Sunday, June 24, 2001
Kingsville proposal may defuse anger over Vieques closure
Bush could mollify conservatives upset over losing the base
By Tara Copp and Lisa Hoffman
Scripps Howard News Service
WASHINGTON - By having his senior political adviser push Kingsville as an immediate substitute location for Vieques, President Bush could make closing the Navy bombing training base less politically explosive, political analysts and lobbyists said.
"The one thing that may be driving it is the desire by the administration to do some quick damage control," said Marshall Whitmann, a political analyst at the conservative Hudson Institute. "At the moment there is extreme displeasure in the defense and conservative circles about how the administration is handling this issue, so they may be looking for a quick resolution, and they may be looking to Texas where the administration may have certain political clout to make it happen quickly."
A 100,000-acre area between Kingsville and Harlingen is among locations being considered in the wake of President Bush's announcement last week that the Navy would withdraw from Vieques in two years.
For years, protesters said bombing on the Puerto Rican island was harming the environment and people's health. The Navy has denied those assertions.
'Prime opportunity'
Corpus Christi's lobbyist in Washington, Larry Meyers, said he suggested Kingsville as a substitute base to the Senate's military readiness subcommittee two weeks ago and that "they were not the least bit interested" in closing Vieques, but welcomed the possibility of an additional training base, he said.
Now though, with Bush's hard line on closing the base, having Karl Rove suggest Kingsville as an immediate substitute might make the closure easier to swallow, he said.
"It sounds to me like Kingsville has a prime opportunity here," Meyers said. "I would think that the opportunity for immediate replacement makes closure much easier."

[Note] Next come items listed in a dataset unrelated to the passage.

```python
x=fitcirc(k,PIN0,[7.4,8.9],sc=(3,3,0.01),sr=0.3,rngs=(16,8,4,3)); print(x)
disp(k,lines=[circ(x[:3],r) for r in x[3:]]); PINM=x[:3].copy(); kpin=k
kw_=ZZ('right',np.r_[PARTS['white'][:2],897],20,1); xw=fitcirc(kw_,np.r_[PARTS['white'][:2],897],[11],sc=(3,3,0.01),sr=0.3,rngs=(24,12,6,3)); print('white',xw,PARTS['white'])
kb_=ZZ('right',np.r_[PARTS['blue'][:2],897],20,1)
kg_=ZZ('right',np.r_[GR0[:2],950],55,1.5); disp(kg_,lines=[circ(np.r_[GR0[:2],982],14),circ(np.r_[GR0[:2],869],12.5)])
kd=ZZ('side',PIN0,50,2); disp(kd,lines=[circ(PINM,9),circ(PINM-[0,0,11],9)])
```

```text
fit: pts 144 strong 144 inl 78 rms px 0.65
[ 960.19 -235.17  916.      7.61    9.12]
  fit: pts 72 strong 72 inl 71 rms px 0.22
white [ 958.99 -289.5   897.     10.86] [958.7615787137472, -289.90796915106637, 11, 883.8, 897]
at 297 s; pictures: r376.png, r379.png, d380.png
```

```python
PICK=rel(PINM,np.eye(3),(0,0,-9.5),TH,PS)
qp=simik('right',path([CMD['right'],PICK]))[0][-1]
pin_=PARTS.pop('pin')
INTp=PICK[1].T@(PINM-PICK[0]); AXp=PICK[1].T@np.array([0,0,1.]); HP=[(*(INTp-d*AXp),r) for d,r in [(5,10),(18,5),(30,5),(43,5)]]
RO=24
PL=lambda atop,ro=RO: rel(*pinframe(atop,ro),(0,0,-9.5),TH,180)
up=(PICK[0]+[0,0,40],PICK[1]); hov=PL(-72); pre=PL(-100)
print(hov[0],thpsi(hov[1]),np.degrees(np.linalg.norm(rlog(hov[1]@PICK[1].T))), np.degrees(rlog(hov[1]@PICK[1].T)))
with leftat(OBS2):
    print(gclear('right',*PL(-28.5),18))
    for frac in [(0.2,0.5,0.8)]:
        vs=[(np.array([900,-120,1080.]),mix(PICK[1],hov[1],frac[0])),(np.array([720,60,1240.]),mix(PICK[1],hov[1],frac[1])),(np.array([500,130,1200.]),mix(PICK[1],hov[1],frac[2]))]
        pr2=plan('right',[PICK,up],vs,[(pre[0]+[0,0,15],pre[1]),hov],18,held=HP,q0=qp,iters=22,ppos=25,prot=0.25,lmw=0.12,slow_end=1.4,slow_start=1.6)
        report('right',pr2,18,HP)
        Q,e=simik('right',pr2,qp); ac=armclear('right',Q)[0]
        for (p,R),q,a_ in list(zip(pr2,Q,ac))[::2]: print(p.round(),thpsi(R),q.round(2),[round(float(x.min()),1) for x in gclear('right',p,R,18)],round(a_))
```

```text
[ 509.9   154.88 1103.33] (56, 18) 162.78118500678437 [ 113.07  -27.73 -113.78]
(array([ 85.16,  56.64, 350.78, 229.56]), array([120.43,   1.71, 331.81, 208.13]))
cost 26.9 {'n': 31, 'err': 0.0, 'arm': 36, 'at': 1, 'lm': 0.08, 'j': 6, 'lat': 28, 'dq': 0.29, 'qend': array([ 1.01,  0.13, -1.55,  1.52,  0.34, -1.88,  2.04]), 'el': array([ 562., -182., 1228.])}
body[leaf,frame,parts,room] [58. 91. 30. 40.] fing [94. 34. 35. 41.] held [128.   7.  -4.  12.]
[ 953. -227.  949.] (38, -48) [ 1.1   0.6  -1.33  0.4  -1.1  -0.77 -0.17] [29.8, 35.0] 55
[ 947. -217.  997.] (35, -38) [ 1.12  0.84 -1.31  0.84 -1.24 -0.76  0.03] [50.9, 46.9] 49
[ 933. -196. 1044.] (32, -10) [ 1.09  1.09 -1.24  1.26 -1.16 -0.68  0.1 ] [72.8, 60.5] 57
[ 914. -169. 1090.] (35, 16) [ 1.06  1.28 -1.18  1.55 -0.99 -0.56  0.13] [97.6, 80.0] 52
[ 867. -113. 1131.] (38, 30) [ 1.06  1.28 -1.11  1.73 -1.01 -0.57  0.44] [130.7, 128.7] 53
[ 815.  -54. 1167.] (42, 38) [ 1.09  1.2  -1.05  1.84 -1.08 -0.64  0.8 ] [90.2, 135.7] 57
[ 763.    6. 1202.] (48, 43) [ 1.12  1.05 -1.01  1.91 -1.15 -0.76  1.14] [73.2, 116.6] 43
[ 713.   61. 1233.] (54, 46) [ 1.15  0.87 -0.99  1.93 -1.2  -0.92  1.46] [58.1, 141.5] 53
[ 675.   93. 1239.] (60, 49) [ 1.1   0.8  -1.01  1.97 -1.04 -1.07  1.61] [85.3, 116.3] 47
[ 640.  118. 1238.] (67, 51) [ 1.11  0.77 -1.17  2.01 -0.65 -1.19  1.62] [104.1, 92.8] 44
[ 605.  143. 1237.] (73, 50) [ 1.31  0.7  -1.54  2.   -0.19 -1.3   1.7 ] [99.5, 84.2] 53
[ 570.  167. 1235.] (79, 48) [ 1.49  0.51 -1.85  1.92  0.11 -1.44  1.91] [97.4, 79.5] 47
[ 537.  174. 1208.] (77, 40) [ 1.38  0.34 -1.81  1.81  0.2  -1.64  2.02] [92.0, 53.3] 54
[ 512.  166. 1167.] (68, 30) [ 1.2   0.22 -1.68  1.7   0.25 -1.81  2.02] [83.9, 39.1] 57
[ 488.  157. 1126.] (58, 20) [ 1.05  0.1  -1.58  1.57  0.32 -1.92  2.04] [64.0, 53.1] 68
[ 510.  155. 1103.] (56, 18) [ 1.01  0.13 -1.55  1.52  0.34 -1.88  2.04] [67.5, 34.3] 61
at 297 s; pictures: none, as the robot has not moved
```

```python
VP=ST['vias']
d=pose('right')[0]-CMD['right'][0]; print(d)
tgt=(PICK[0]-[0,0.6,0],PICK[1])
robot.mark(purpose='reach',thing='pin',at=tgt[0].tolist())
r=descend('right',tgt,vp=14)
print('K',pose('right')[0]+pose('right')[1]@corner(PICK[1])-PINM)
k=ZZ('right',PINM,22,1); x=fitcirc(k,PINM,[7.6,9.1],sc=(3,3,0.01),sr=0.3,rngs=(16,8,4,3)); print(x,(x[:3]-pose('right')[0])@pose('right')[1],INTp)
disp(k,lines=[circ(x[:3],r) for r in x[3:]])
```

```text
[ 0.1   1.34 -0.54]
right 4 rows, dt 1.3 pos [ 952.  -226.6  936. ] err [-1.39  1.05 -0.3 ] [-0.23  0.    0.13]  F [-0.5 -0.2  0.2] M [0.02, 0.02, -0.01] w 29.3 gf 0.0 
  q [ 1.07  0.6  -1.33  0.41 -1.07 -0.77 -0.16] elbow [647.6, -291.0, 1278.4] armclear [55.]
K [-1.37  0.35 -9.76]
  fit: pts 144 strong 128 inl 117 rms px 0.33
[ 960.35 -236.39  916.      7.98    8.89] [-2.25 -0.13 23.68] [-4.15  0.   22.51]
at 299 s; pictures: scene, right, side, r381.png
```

However both Whitmann and Meyers said Bush doesn't have Congressional support yet. Next Wednesday, both the House and Senate Armed Services Committees will be holding hearings on the issue, and both Democratic and Republican members of those committees have already started voicing their opposition to closing Vieques.
"It's going to be a challenge to the president," Meyers said.
Panel to be chosen
Meanwhile, the Navy said Friday any speculation on where a replacement for Vieques might be located was premature.
Navy Secretary Gordon England intends to appoint a panel to analyze possible sites, but hasn't even chosen the members yet, said Navy Lt. Cmdr. Dawn Cutler on Friday.
"Nothing has been put together yet," Cutler said.
One of the options the Navy will study is choosing several sites to replace Vieques, which the Navy considers its "crown jewel" because it offers a variety of training opportunities. Most alternative locations, including Kingsville, lack at least one piece. For Kingsville, the deficit is no suitable place to practice amphibious landings. Amphibious landing training here would require using a swath of Padre Island to allow passage of troops and equipment from the Gulf to the Laguna Madre and the mainland, said Corpus Christi Mayor Loyd Neal on Friday.
Republican outrage
Neal, who has been working with Navy officials through his position as chairman of the South Texas Military Facilities Task Force, said such an arrangement would require softening the environmental regulations governing the island.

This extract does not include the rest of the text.